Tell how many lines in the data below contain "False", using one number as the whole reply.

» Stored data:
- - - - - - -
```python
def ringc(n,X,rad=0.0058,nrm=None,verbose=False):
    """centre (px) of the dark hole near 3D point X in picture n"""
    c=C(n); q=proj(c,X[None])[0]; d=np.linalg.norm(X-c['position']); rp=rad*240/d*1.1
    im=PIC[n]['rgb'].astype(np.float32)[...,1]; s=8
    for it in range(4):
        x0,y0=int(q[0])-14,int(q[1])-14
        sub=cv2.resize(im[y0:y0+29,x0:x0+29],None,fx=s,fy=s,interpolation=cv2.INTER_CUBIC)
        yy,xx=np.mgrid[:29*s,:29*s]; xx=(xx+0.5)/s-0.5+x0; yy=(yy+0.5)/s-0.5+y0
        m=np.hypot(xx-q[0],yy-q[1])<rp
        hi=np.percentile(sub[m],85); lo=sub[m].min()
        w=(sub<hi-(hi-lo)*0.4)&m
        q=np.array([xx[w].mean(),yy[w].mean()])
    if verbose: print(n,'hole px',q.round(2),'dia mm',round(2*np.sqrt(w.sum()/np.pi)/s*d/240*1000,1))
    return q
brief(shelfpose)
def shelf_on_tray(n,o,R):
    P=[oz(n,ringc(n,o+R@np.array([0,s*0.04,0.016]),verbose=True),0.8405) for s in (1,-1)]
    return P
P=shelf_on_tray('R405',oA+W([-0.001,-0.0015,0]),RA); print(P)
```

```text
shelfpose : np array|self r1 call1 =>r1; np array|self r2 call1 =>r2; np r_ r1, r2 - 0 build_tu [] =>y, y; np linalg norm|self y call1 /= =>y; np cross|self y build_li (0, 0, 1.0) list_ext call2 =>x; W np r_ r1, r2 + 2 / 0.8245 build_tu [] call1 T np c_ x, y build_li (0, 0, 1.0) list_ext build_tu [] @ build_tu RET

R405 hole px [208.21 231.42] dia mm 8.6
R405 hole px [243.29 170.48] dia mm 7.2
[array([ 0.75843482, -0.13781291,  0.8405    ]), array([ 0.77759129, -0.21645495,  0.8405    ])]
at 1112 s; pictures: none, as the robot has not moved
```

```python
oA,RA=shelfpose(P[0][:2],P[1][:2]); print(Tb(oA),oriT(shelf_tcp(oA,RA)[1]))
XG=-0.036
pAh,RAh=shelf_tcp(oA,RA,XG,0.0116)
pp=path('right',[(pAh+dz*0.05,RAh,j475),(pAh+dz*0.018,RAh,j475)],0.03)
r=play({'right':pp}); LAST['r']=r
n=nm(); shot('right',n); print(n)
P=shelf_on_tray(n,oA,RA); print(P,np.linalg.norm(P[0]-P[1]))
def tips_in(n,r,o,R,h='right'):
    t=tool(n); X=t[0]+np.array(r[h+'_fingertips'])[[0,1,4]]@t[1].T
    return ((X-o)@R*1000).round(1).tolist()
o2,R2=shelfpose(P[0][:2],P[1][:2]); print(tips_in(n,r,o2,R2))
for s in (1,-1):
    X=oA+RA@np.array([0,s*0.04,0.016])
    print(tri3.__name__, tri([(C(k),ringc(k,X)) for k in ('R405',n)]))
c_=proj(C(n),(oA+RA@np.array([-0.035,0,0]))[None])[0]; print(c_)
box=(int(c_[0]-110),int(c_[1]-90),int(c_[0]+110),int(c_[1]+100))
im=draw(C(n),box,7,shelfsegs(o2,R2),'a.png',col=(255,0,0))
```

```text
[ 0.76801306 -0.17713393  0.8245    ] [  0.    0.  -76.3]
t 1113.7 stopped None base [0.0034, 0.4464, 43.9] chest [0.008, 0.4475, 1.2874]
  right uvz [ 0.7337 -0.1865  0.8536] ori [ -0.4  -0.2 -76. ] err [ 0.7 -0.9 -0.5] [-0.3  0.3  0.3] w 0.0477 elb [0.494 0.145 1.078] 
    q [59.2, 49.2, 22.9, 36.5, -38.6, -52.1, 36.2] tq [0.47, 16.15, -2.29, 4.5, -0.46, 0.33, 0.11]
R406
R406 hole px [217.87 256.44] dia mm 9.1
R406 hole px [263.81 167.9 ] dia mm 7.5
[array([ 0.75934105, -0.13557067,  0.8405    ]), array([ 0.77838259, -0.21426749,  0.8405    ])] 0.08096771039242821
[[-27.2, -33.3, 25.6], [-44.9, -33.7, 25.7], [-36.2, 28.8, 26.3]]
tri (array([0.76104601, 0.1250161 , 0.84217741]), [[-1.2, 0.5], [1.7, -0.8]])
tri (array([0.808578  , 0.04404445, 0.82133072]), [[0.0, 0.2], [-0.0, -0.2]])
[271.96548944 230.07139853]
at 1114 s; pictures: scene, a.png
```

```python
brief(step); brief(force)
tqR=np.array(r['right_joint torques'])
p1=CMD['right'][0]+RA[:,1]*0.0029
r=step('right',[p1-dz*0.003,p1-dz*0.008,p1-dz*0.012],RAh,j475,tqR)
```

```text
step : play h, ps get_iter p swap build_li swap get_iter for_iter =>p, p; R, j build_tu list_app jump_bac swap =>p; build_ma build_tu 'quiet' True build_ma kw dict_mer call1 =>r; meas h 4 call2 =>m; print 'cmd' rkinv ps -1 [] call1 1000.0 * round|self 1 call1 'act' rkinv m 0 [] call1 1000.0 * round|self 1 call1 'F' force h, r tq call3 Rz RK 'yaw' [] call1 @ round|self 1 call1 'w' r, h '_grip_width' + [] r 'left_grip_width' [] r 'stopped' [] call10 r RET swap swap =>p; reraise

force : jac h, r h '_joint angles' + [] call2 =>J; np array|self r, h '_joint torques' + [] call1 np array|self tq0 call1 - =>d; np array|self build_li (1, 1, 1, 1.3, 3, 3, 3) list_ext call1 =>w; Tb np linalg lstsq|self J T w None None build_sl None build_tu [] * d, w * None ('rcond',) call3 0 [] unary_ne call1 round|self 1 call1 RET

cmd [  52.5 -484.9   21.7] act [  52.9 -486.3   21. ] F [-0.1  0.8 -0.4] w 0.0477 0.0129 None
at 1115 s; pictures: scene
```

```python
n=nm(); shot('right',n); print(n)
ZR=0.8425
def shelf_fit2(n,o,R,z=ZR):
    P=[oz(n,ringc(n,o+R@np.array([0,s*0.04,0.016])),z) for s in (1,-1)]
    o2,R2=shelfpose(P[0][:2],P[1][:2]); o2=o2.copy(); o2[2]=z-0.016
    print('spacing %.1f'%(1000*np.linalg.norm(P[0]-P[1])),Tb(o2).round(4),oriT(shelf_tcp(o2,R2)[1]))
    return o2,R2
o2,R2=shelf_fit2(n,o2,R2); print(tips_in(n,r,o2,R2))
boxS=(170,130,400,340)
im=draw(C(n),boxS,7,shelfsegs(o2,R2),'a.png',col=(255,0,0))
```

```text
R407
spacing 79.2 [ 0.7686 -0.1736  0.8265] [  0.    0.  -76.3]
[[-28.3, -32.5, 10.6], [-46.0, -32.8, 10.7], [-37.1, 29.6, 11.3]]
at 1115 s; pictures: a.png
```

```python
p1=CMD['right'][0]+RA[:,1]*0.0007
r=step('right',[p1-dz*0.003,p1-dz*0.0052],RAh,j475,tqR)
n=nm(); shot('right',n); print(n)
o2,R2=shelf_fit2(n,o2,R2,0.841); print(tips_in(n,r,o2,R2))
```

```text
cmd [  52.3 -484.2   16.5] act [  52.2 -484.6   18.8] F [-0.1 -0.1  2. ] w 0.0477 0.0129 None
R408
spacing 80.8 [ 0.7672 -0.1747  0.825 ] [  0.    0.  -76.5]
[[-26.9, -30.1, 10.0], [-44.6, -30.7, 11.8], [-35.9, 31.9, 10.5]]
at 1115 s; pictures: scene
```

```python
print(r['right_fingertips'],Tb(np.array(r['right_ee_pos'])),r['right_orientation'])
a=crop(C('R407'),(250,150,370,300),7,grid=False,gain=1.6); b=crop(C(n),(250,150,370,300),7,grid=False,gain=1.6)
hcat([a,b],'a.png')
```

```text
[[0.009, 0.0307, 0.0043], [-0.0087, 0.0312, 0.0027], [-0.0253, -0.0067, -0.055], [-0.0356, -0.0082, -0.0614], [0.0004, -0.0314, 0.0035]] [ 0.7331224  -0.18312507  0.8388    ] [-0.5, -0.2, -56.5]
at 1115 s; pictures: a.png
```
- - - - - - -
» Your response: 2